In a few moments, I was changed forever by the revelation of the joy this generous creature had accumulated in its thousands of years of life on Earth.
There she stood, right where she had sprouted millennia before. She had seen uncountable moments of life in her own forest. Though she had never moved, she had been alive and aware, standing witness to the rises and falls of many civilizations near and far. She had been a friend to indigenous people and to countless other living creatures. She had borne children and survived many a fire, storm, logger’s blade, and lightning bolt. Her joy not only stood the tests of time but grew and magnified with every passing moment. The tree’s gratitude for every second of her life was intense, indomitable, insurmountable…as deep and profound as the ocean of God’s love, as infinite and boundless as the night sky.
I was breathless as my tree destroyed and then surpassed my previous understanding of joy. She took my understanding of kismet (the will of God) to an entirely new level. I had experienced it before, but this was an entirely new and far more powerful experience. Rumi called it “fanaa,” the evanescence of the soul as it dies to self and is filled, replaced with the eternal, mysterious divine…melding with the ineffable presence of The One. Utterly losing one’s self in the Creator. Becoming one with The Living God. Oh yeah. All I had ever desired came to me in one wordless embrace…with a fountain of joy disguised as a tree.
My husband spotted it first and shouted a heads up. “Look out, everyone, Hannah just got filled with the Holy Spirit!!” Swooning, I stumbled back onto the path, ran to him, and threw my arms around his shoulders as we walked.

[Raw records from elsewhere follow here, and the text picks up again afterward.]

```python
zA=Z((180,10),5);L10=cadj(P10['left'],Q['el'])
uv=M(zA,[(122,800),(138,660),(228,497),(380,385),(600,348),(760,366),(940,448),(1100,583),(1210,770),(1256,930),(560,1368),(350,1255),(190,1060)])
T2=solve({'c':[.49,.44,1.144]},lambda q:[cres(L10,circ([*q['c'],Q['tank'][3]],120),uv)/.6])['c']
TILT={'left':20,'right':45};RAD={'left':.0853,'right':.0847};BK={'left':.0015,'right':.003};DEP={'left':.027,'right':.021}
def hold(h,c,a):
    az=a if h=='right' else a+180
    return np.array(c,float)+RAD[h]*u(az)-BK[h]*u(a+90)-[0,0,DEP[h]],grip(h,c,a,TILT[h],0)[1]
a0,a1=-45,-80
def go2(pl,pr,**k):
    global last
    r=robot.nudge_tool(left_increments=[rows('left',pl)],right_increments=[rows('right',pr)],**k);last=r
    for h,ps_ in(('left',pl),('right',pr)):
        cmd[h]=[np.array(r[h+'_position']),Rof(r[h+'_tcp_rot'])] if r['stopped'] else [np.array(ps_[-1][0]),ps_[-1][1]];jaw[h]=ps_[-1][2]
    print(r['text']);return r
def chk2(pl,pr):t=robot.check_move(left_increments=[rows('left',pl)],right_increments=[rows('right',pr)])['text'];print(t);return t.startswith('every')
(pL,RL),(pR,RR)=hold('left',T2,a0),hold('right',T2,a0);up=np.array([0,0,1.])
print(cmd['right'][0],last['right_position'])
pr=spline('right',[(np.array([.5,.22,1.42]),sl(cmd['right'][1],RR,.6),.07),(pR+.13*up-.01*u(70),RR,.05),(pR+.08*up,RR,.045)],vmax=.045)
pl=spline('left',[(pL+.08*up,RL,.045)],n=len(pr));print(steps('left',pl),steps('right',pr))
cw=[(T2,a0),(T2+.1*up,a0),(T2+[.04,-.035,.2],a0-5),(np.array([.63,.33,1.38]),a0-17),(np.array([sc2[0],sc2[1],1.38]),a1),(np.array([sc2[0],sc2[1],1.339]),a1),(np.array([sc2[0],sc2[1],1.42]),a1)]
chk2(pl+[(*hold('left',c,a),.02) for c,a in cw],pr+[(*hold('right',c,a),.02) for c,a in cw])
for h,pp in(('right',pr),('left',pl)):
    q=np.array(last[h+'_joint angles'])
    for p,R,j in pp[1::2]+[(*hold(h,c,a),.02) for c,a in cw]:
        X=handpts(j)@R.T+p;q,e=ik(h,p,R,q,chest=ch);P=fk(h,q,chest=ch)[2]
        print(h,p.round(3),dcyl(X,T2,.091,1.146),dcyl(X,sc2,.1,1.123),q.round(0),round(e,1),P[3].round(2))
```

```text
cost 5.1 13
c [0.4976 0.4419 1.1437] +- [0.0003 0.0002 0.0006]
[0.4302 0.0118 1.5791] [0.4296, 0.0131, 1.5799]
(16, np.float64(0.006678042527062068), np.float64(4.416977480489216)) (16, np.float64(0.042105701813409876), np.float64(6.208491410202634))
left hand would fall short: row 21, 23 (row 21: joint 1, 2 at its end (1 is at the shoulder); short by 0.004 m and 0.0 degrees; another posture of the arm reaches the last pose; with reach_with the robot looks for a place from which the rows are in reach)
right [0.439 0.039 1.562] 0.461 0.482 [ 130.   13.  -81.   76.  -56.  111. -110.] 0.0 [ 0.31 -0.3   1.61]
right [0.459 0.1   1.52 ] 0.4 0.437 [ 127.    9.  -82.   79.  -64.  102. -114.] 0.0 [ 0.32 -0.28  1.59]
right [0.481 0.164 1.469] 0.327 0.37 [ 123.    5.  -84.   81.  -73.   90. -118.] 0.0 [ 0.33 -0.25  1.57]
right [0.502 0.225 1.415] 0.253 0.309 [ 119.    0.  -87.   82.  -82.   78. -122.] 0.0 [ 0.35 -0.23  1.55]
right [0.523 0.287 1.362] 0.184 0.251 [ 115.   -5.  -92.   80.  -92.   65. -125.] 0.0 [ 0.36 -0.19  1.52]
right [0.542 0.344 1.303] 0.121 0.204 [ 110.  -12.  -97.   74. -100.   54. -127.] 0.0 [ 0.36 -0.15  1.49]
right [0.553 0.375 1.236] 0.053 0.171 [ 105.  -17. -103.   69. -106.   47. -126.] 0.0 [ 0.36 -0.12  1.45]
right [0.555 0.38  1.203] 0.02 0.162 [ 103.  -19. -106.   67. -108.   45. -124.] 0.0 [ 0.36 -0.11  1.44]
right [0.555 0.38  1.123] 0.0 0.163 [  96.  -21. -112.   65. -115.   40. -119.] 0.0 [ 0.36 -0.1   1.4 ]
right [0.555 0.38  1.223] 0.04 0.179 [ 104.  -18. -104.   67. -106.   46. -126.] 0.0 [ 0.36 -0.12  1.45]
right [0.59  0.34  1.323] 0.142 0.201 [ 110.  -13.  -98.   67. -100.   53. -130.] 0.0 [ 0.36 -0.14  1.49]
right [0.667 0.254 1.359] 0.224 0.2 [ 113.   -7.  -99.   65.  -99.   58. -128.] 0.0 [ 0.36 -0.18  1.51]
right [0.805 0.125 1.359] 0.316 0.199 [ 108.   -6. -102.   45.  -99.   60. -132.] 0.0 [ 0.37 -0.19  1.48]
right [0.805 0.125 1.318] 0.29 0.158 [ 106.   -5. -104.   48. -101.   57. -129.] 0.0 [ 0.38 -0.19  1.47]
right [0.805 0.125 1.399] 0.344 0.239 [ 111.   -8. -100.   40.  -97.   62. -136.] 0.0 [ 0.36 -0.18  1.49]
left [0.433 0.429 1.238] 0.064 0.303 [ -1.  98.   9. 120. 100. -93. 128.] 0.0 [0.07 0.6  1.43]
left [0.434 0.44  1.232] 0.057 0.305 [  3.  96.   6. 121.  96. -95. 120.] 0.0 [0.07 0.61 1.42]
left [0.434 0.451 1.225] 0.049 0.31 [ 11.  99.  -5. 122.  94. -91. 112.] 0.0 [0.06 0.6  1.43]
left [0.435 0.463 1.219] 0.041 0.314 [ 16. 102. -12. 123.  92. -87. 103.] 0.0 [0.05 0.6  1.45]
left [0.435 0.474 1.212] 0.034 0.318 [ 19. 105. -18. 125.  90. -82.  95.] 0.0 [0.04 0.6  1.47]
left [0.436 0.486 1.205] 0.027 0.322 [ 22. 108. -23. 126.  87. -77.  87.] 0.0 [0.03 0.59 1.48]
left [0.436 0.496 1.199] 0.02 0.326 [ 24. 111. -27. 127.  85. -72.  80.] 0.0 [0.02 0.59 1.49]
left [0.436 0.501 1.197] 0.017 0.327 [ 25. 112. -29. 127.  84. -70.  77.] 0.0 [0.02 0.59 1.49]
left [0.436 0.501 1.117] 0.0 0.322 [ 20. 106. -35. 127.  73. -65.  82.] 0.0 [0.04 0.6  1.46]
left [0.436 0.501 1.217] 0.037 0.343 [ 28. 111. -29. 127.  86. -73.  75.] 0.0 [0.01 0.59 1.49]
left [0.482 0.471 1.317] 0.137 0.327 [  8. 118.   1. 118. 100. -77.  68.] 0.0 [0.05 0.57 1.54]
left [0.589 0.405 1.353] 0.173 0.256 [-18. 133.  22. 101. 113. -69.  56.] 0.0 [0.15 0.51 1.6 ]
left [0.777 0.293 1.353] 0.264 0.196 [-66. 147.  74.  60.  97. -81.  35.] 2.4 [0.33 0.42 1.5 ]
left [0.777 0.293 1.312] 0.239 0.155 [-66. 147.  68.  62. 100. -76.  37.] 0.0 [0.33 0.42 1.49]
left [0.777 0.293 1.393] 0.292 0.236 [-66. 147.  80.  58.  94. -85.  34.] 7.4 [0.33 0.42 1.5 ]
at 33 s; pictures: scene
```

The tears dried on my cheeks and the laughter turned to an alert yet peaceful sense of being. I walked through the forest back to our car and rode home, a new creature.
Now I think of that tree almost every day, remembering the gift she gave me. She didn’t reveal her name and I didn’t disrespect her by giving her one, but I know we will recognize each other when we meet again. And on that day I will feel her calling to me as she did all those years ago. I will run up and fling my arms around her massive trunk again. I will look up at her grandeur and my heart will touch the sky. And I will show my dear, beloved old friend how much her fountain of joy taught me about the joy of life…and the importance of sharing that joy along the way. For now, I pray that she survives the fire that’s burning near her as I write.
Hello, I enjoyed reading your post “ Fountain of Joy” and it filled me with joy to learn of your joy. Thank you for sharing that. I would also ask you to take a look at it as it appears the post has several inserts of selected text on a repeated level, in other words I think the text got pasted into your article a few times and it may just need revision in order to be read the way you intended.
Thank you for pointing this out, Julie. Something happened in the initial publishing, which I believe has now been resolved. I’m so happy to know you were filled with joy when reading about my experience.